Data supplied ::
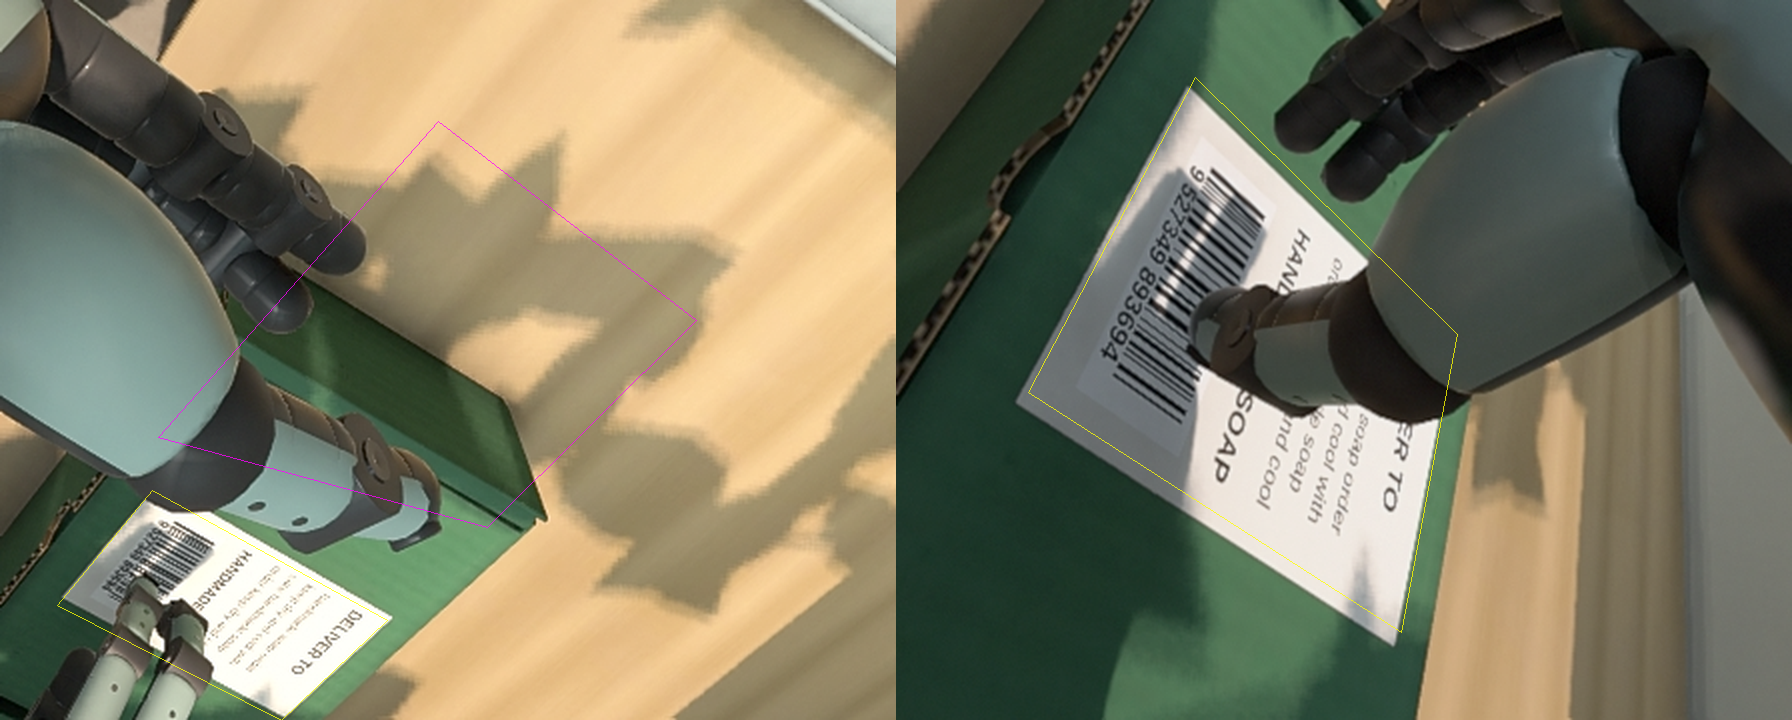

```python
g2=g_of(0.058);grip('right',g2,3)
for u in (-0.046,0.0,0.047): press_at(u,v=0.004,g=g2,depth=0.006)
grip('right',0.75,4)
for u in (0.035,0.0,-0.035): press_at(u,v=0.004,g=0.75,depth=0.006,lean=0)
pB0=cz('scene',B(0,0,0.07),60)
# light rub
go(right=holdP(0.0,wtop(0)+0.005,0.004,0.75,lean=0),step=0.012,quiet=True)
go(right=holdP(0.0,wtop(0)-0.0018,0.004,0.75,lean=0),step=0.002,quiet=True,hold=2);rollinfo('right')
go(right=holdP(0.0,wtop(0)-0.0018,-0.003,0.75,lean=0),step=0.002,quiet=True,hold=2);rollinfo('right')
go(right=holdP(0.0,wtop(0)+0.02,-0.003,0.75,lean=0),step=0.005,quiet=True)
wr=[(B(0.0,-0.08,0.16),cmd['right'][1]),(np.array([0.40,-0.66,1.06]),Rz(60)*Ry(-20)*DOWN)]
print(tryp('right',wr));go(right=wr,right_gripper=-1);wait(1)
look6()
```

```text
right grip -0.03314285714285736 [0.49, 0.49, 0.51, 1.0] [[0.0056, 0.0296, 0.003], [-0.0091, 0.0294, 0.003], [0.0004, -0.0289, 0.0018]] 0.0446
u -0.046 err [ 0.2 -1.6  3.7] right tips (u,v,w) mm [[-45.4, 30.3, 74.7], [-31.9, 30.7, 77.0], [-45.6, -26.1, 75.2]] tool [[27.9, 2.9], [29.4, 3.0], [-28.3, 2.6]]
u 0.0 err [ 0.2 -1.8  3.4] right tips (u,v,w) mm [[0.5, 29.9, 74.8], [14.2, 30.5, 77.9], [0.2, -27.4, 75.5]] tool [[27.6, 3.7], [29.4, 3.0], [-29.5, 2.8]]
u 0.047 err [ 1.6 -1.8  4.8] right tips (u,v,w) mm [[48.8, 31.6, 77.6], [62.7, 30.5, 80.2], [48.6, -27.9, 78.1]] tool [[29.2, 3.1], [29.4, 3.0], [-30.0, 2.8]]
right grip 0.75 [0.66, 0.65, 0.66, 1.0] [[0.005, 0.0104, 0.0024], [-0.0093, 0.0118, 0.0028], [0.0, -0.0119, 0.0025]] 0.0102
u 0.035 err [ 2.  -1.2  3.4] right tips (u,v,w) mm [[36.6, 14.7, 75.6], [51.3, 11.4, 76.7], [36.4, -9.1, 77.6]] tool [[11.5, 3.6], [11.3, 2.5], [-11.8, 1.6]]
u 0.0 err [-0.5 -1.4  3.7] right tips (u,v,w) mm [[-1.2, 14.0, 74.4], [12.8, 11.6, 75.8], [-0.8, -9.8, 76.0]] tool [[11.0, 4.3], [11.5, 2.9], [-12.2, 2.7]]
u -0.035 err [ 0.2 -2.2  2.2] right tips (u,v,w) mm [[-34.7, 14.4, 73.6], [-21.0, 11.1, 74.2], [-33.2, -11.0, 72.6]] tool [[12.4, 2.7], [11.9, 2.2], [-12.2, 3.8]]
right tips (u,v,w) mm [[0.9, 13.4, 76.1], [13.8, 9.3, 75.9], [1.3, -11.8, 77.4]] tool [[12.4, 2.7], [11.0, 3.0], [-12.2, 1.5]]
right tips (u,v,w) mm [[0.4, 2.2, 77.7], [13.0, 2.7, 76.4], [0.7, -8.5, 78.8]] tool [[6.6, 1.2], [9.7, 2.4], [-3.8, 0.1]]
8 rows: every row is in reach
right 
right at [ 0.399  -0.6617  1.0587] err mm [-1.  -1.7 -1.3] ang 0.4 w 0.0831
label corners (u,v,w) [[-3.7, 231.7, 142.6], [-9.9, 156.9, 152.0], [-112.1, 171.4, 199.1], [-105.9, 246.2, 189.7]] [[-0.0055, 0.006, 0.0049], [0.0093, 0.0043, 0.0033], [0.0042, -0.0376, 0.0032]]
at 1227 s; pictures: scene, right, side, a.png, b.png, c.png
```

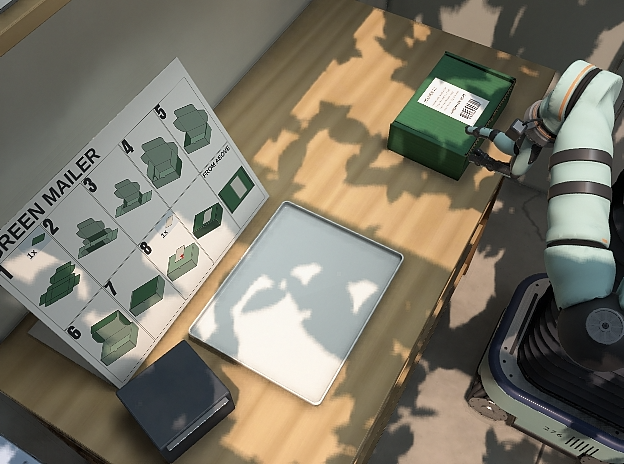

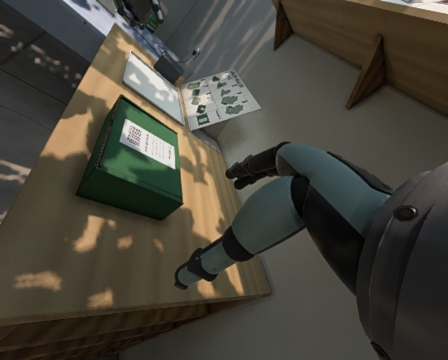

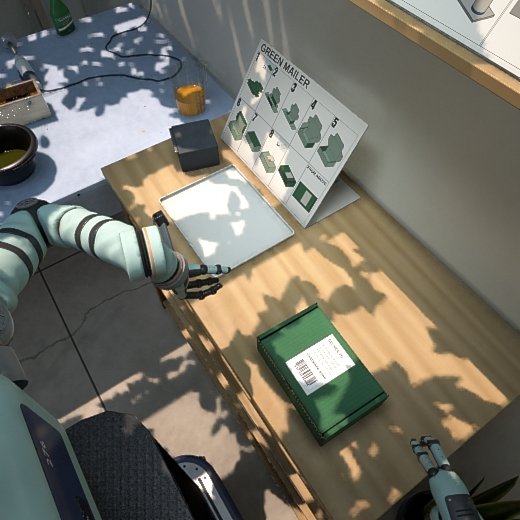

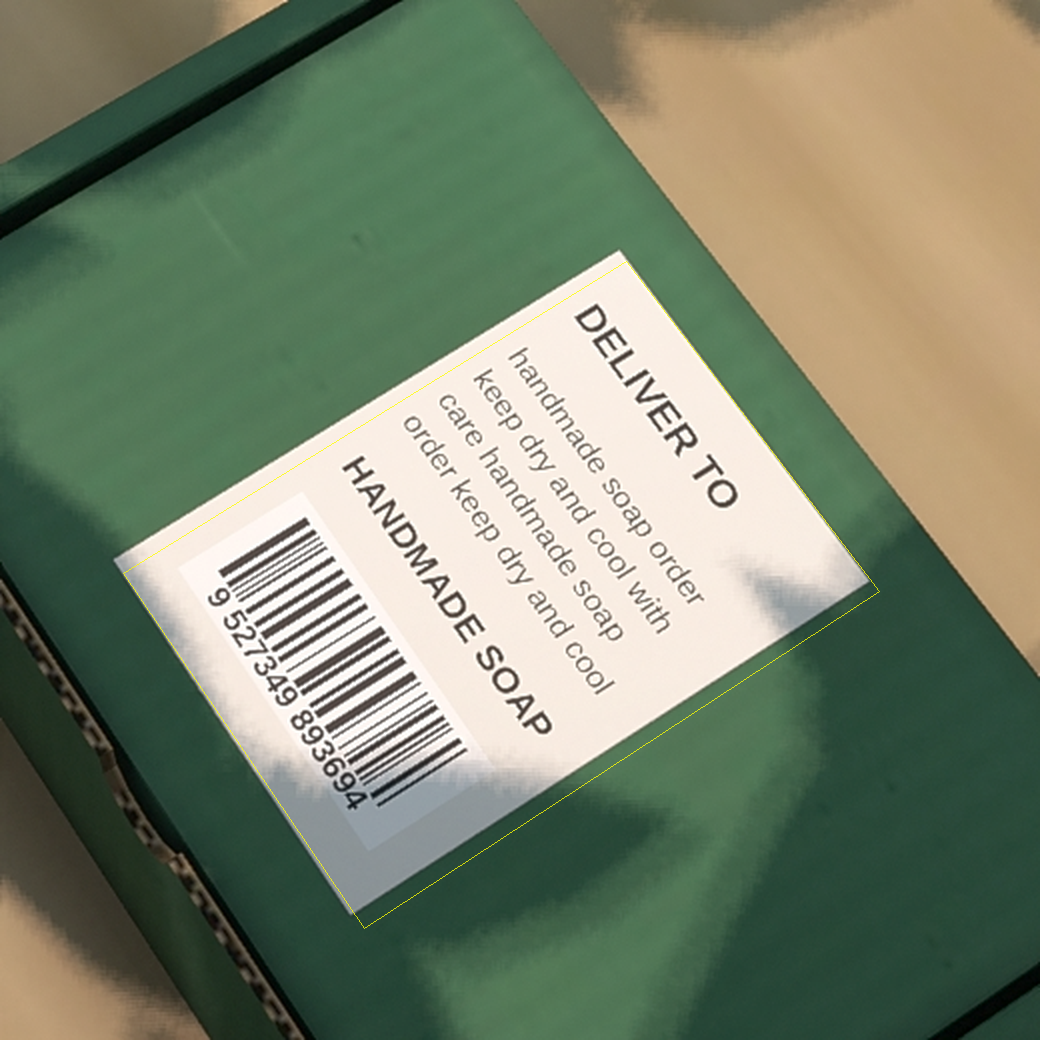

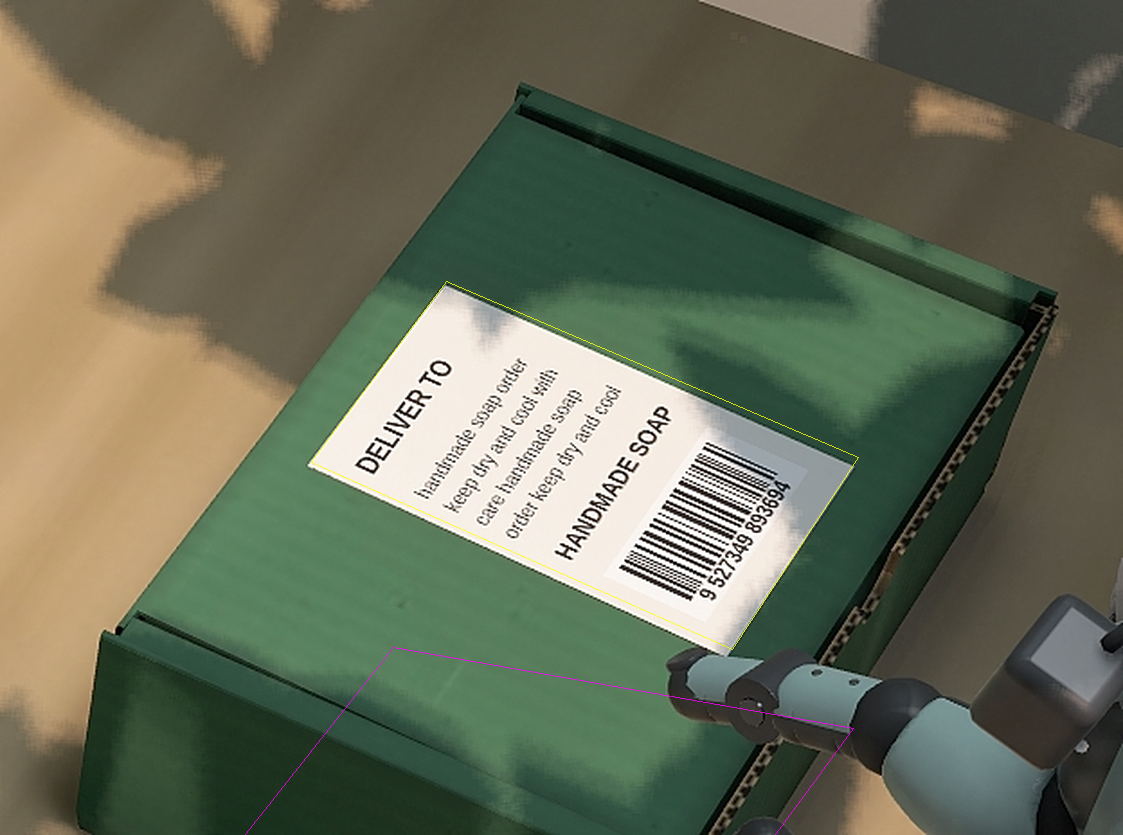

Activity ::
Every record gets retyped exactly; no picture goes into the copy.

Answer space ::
```python
g2=g_of(0.058);grip('right',g2,3)
for u in (-0.046,0.0,0.047): press_at(u,v=0.004,g=g2,depth=0.006)
grip('right',0.75,4)
for u in (0.035,0.0,-0.035): press_at(u,v=0.004,g=0.75,depth=0.006,lean=0)
pB0=cz('scene',B(0,0,0.07),60)
# light rub
go(right=holdP(0.0,wtop(0)+0.005,0.004,0.75,lean=0),step=0.012,quiet=True)
go(right=holdP(0.0,wtop(0)-0.0018,0.004,0.75,lean=0),step=0.002,quiet=True,hold=2);rollinfo('right')
go(right=holdP(0.0,wtop(0)-0.0018,-0.003,0.75,lean=0),step=0.002,quiet=True,hold=2);rollinfo('right')
go(right=holdP(0.0,wtop(0)+0.02,-0.003,0.75,lean=0),step=0.005,quiet=True)
wr=[(B(0.0,-0.08,0.16),cmd['right'][1]),(np.array([0.40,-0.66,1.06]),Rz(60)*Ry(-20)*DOWN)]
print(tryp('right',wr));go(right=wr,right_gripper=-1);wait(1)
look6()
```

```text
right grip -0.03314285714285736 [0.49, 0.49, 0.51, 1.0] [[0.0056, 0.0296, 0.003], [-0.0091, 0.0294, 0.003], [0.0004, -0.0289, 0.0018]] 0.0446
u -0.046 err [ 0.2 -1.6  3.7] right tips (u,v,w) mm [[-45.4, 30.3, 74.7], [-31.9, 30.7, 77.0], [-45.6, -26.1, 75.2]] tool [[27.9, 2.9], [29.4, 3.0], [-28.3, 2.6]]
u 0.0 err [ 0.2 -1.8  3.4] right tips (u,v,w) mm [[0.5, 29.9, 74.8], [14.2, 30.5, 77.9], [0.2, -27.4, 75.5]] tool [[27.6, 3.7], [29.4, 3.0], [-29.5, 2.8]]
u 0.047 err [ 1.6 -1.8  4.8] right tips (u,v,w) mm [[48.8, 31.6, 77.6], [62.7, 30.5, 80.2], [48.6, -27.9, 78.1]] tool [[29.2, 3.1], [29.4, 3.0], [-30.0, 2.8]]
right grip 0.75 [0.66, 0.65, 0.66, 1.0] [[0.005, 0.0104, 0.0024], [-0.0093, 0.0118, 0.0028], [0.0, -0.0119, 0.0025]] 0.0102
u 0.035 err [ 2.  -1.2  3.4] right tips (u,v,w) mm [[36.6, 14.7, 75.6], [51.3, 11.4, 76.7], [36.4, -9.1, 77.6]] tool [[11.5, 3.6], [11.3, 2.5], [-11.8, 1.6]]
u 0.0 err [-0.5 -1.4  3.7] right tips (u,v,w) mm [[-1.2, 14.0, 74.4], [12.8, 11.6, 75.8], [-0.8, -9.8, 76.0]] tool [[11.0, 4.3], [11.5, 2.9], [-12.2, 2.7]]
u -0.035 err [ 0.2 -2.2  2.2] right tips (u,v,w) mm [[-34.7, 14.4, 73.6], [-21.0, 11.1, 74.2], [-33.2, -11.0, 72.6]] tool [[12.4, 2.7], [11.9, 2.2], [-12.2, 3.8]]
right tips (u,v,w) mm [[0.9, 13.4, 76.1], [13.8, 9.3, 75.9], [1.3, -11.8, 77.4]] tool [[12.4, 2.7], [11.0, 3.0], [-12.2, 1.5]]
right tips (u,v,w) mm [[0.4, 2.2, 77.7], [13.0, 2.7, 76.4], [0.7, -8.5, 78.8]] tool [[6.6, 1.2], [9.7, 2.4], [-3.8, 0.1]]
8 rows: every row is in reach
right 
right at [ 0.399  -0.6617  1.0587] err mm [-1.  -1.7 -1.3] ang 0.4 w 0.0831
label corners (u,v,w) [[-3.7, 231.7, 142.6], [-9.9, 156.9, 152.0], [-112.1, 171.4, 199.1], [-105.9, 246.2, 189.7]] [[-0.0055, 0.006, 0.0049], [0.0093, 0.0043, 0.0033], [0.0042, -0.0376, 0.0032]]
at 1227 s; pictures: scene, right, side, a.png, b.png, c.png
```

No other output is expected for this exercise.